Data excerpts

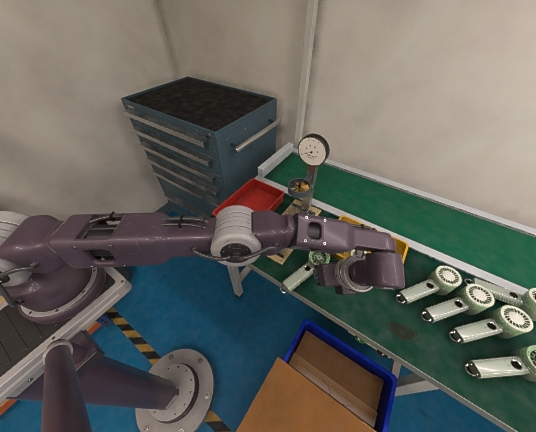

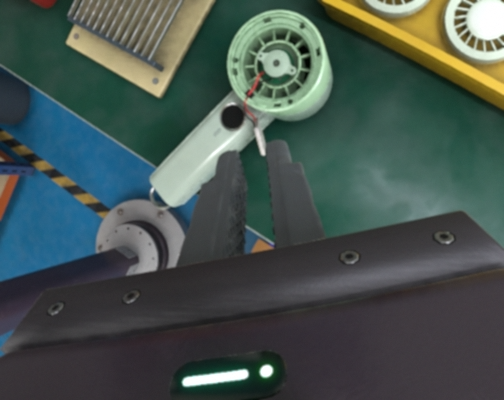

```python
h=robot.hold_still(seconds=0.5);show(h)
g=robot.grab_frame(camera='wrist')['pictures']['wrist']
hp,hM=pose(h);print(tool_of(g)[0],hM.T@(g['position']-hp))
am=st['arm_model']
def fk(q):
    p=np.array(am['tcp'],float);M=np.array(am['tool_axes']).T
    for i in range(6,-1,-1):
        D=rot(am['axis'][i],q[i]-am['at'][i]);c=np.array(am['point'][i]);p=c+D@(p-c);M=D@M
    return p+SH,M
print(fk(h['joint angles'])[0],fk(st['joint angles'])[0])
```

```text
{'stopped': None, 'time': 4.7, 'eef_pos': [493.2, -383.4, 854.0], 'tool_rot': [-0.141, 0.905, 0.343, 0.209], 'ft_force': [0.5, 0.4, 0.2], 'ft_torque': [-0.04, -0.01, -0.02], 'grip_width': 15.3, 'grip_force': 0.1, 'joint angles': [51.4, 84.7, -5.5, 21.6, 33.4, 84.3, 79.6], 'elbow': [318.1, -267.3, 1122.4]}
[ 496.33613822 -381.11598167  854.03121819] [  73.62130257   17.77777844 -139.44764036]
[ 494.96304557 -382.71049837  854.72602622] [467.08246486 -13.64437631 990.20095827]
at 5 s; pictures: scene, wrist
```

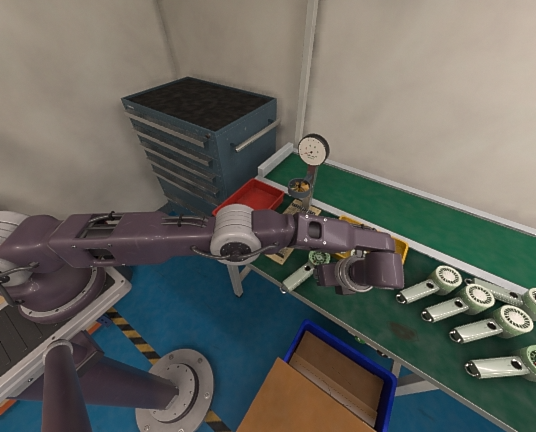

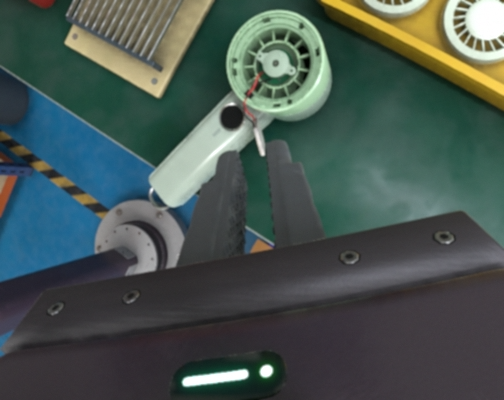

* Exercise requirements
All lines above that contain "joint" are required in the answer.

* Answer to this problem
print(fk(h['joint angles'])[0],fk(st['joint angles'])[0])
{'stopped': None, 'time': 4.7, 'eef_pos': [493.2, -383.4, 854.0], 'tool_rot': [-0.141, 0.905, 0.343, 0.209], 'ft_force': [0.5, 0.4, 0.2], 'ft_torque': [-0.04, -0.01, -0.02], 'grip_width': 15.3, 'grip_force': 0.1, 'joint angles': [51.4, 84.7, -5.5, 21.6, 33.4, 84.3, 79.6], 'elbow': [318.1, -267.3, 1122.4]}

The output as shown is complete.